# Updating a Beta prior based on observations from a product of two Independent Bernoulli variables

I'm working on a problem involving Bayesian updating with a Beta prior, but the data I observe comes from a slightly complex source.

Let $$X \sim \text{Bernoulli}(p)$$ and $$Y \sim \text{Bernoulli}(q)$$, where $$q$$ is known. I don't directly observe $$X$$. Instead, I observe $$Z = XY$$. I would like to estimate $$p$$.

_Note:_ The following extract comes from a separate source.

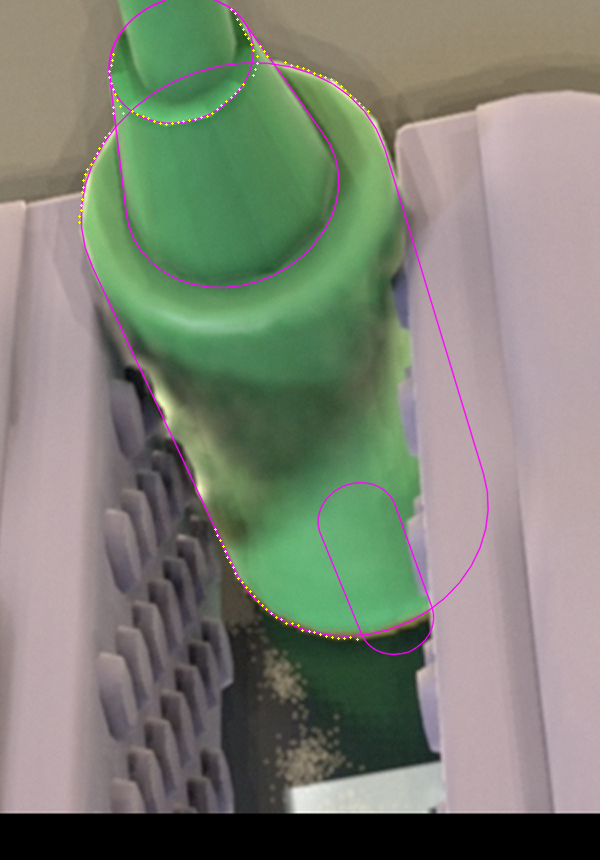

Here are some intuition based on some preliminary calculations:

• If $$Z = 1$$, I believe the update on the prior $$\text{Beta}(\alpha, \beta)$$ should be $$\text{Beta}(\alpha+1,\beta)$$ since $$X$$ definitely equals 1.

• If $$Z = 0$$, I deduced that the update should be $$\text{Beta}(\alpha+P(X=1|Z=0),\beta+1−P(X=1|Z=0))$$.

Can someone provide a detailed proof or justification for these updates? Specifically, I'm interested in the logic behind the fractional update when observing $$Z = 0$$ and its validity within the Bayesian framework.

Your intuition here is not quite accurate and the situation is a bit more complicated than the way you are treating it. Nevertheless, since the parameter $$q$$ is known, this problem is a simple variation of the standard beta-binomial model used widely in Bayesian analysis. Since $$X \sim \text{Bernoulli}(p)$$ and $$Y \sim \text{Bernoulli}(q)$$ you have:

$$Z = XY \sim \text{Bernoulli}(pq).$$

If we observe IID data $$Z_1,...,Z_n$$ from this distribution then we obtain the sufficient statistic:

$$\dot{Z}_n \equiv \sum_{i=1}^n Z_i \sim \text{Bin}(n, pq).$$

Taking the prior $$p \sim \text{Beta}(\alpha, \beta)$$ then gives the posterior kernel:

\begin{align} \pi(p|\mathbf{z}_n, q) &\propto \text{Bin}(\dot{z}_n | n, pq) \cdot \text{Beta}(p|\alpha, \beta) \\[6pt] &\propto (pq)^{\dot{z}_n} (1-pq)^{n-\dot{z}_n} p^{\alpha-1} (1-p)^{\beta-1}. \\[6pt] \end{align}

Consequently, the posterior density function is:

$$\pi(p|\mathbf{z}_n, q) = \frac{(pq)^{\dot{z}_n} (1-pq)^{n-\dot{z}_n} p^{\alpha-1} (1-p)^{\beta-1}}{\int_0^1 (pq)^{\dot{z}_n} (1-pq)^{n-\dot{z}_n} p^{\alpha-1} (1-p)^{\beta-1} \ dp}.$$

The scaling constant determined by the integral does not have a closed-form solution so you would need to evaluate it numerically. Alternatively you could simulate from the posterior distribution using MCMC methods or importance sampling methods.